Microsoft Windows® and Apple Macintosh® systems are typically not supplied with mpeg viewers. Here are some popular viewers, and associated problems and strengths relevant to this article (comments by H.W. Stockman). At the time of this writing (April 1997), these programs were widely available for download via the www. After downloading and installing the viewer, it is usually necessary to register the program as a helper application in the browser (e.g., via the : Options | General Preferences | Helpers dialogue in Netscape®.)

These comments do not constitute endorsements of any programs.

For MS Windows ®:

vmpegwin.exe: The "lite" version 1.7 is freeware, and can handle the largest mpegs in this report (2.1 MB). The viewer has good single-step, loop and size control, and is very fast. However, the way the program handles successive invocations is unusual; it will not automatically play a second mpeg after it is invoked by the browser-- it must be shut down between invocations. The shutdown can be handled automatically if the /close argument is added to the command line (when the program is registered in the browser as a "helper" application).

mpegplay.exe: The shareware version will not play the largest files in this document.

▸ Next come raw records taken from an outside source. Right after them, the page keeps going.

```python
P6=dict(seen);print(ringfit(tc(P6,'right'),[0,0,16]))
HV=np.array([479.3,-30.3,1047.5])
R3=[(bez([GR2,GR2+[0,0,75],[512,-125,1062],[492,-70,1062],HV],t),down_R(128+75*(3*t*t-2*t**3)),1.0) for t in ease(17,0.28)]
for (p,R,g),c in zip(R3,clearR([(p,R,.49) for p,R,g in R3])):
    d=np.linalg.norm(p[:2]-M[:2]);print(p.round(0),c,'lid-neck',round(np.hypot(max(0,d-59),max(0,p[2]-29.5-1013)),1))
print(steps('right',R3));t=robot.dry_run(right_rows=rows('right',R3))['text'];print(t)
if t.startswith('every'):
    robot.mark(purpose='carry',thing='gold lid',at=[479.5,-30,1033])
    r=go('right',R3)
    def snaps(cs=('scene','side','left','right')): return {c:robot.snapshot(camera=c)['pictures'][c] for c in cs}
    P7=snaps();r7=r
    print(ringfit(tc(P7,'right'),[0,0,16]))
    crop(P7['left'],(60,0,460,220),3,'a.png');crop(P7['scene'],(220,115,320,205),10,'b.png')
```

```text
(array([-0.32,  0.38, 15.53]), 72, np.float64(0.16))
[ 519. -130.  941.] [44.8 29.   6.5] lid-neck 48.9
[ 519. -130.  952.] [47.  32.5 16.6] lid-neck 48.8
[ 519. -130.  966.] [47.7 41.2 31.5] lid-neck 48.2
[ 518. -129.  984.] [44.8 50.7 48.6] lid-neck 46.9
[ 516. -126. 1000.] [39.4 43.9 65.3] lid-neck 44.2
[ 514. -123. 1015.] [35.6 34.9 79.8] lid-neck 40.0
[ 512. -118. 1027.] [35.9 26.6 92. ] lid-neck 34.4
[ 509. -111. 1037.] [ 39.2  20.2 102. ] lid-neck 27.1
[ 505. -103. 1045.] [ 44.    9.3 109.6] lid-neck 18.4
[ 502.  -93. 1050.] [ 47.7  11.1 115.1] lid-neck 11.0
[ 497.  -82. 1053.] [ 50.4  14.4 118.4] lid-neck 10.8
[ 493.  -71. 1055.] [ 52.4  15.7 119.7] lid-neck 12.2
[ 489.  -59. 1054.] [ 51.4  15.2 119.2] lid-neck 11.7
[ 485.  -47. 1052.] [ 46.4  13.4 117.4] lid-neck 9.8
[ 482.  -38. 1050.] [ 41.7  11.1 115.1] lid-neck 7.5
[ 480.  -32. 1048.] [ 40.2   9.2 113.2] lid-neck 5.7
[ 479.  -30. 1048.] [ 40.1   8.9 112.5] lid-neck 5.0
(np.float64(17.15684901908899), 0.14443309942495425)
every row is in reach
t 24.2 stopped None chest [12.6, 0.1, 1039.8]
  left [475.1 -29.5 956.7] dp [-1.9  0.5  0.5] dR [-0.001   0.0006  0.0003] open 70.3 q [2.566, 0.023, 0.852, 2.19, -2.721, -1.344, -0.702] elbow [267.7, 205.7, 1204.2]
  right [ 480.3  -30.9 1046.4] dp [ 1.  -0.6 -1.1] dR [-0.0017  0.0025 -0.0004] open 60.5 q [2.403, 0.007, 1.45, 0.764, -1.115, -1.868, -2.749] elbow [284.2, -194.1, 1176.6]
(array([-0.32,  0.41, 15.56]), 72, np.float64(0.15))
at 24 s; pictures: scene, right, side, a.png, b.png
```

The viewer ocassionally trips up on some 24-bit color files, but will handle successive invocations easily. Allows loop and single-step.

InterVU: Freeware versions are available for both Mac and Windows (PC). The viewer is highly integrated with the browser and will play very large files, but the freeware version has no easy loop or single-step capability.

NetTOOB: The tested version did not correctly play many of the larger mpegs, and oddly distorted others.

Microsoft mplayer (with active movie): The tested version tended to make colors blocky and would not play many of the larger files.

For the Macintosh ®:

I don't use Macintosh computers very often, so I can't offer authoritative information. Maynard Handley's Sparkle plays mpegs, is widely available on the net, and seems very capable for turning mpegs into QuickTime. InterVU (described above) has a free version for the Macintosh, and MacZilla is another popular Mac mpeg/avi/Quicktime viewer.